FDA releases 2015 NARMS integrated report
On October 23rd 2017, U.S. Food and Drug Administration (FDA), along with partners, Centres for Disease Control and Prevention (CDC) and the U.S. Department of Agriculture’s Food Safety and Inspection Service (USDA) released the annual National Antimicrobial Resistance Monitoring System (NARMS) integrated report.The report illustrates antimicrobial resistance patterns surfacing in both familiar and emerging bacteria present in isolated samples of human tissue (by CDC), raw retail meats (by FDA), and animals at slaughter (by USDA), using both genetic and interactive data analysis to allow users to investigate the progression of resistance and the genes influencing such progression.
The development of Whole Genome Sequencing and data visualisation tools has, and will be, critical to predicting antimicrobial resistance and disease outbreaks which the FDA, CDC and USDA will continue to use in the progression of NARMS research.
To date, NARMS has been pivotal in providing public health officials with evidence and advice on the patterns of antibiotic resistance in food-borne bacteria, allowing for effective decisions to be made on using antimicrobial drugs safely and effectively in animals.
Findings of the 2015 NARMS integrated report
“Seventy-six percent of Salmonella isolated from humans had no resistance to any of the 14 antimicrobial drugs tested;
Multidrug resistance (MDR) increased from 9 percent to 12 percent of human Salmonella, driven largely by an increase in combined resistance to ampicillin, streptomycin, sulphonamides, and tetracycline among Salmonella serotype I 4,[5],12:i:-.
Ceftriaxone resistance either continued to decline or remained low in nontyphoidal Salmonella from all NARMS sources except turkey hazard analysis and critical control point (HACCP) samples, where the percent resistance in 2015 (15.7 percent) was the same as 2010 levels.

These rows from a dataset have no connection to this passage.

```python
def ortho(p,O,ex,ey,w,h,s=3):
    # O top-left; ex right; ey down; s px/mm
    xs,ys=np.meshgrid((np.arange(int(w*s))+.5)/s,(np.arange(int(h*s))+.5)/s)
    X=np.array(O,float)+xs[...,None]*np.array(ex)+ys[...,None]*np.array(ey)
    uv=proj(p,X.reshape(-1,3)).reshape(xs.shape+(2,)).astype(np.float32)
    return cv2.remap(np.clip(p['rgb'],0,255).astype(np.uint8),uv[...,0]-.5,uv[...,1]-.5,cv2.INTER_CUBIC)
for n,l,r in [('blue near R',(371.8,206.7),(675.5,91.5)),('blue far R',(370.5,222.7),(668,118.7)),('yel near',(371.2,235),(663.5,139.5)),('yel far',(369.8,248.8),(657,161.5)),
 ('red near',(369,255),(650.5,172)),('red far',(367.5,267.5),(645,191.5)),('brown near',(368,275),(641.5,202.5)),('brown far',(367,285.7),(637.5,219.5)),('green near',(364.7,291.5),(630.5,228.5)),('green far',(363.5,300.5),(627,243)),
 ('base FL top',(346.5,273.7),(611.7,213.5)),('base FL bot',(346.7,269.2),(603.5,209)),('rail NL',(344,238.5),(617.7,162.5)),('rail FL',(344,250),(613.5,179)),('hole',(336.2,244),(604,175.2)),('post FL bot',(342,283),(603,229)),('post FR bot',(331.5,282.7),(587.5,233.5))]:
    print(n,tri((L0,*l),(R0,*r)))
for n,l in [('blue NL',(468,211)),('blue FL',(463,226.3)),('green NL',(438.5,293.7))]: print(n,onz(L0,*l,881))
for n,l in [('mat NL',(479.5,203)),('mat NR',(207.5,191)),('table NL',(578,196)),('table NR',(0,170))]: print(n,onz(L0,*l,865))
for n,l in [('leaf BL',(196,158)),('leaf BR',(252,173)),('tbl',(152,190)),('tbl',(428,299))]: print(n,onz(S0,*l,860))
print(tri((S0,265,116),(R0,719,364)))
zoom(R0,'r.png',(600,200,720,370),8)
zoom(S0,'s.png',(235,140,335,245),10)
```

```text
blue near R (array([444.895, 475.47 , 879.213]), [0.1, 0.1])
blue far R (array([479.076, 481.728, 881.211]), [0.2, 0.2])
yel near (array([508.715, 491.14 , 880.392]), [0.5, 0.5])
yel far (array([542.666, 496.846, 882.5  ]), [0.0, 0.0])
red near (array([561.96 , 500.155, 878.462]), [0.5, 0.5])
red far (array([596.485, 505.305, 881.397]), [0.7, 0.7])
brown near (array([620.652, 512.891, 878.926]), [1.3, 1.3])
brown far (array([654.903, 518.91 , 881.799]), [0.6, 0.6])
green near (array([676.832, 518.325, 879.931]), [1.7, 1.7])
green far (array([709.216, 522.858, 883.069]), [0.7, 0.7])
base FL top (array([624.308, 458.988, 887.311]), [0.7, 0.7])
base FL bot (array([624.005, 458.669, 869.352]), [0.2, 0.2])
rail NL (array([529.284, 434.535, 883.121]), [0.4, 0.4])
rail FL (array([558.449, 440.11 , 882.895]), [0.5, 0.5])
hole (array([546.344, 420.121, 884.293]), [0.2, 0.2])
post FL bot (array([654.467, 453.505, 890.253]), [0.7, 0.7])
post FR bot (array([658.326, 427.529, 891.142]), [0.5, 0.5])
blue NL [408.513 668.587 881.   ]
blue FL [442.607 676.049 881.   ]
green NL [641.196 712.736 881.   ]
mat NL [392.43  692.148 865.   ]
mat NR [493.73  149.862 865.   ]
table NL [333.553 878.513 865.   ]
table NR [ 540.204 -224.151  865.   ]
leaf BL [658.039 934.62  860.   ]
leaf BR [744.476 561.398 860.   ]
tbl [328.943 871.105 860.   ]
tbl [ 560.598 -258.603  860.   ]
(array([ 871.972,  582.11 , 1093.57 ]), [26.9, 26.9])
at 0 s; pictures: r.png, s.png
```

While still rare, azithromycin resistance occurred in Salmonella, in some cases in strains with resistance to other antibiotics.
Erythromycin resistance in Campylobacter coli increased three-to five-fold between 2011 and 2015 in isolates from humans (2.7 percent to 12.7 percent) and from chicken carcasses (3.4 percent to 12.8 percent).
Transmissible quinolone resistance in Salmonella may be increasing. The underlying resistance traits reside on mobile genetic elements and therefore have the potential to be shared, either alone or together with other resistance genes, with susceptible strains of Salmonella.
From 2014 to 2015, there was a decline from 73 percent to 57 percent in the proportion of retail ground turkey Salmonella isolates resistant to at least one antimicrobial. Historically, the majority of isolates from turkey sources have been resistant to at least one antimicrobial.”
As reported by the U.S. Food and Drug Administration (2017).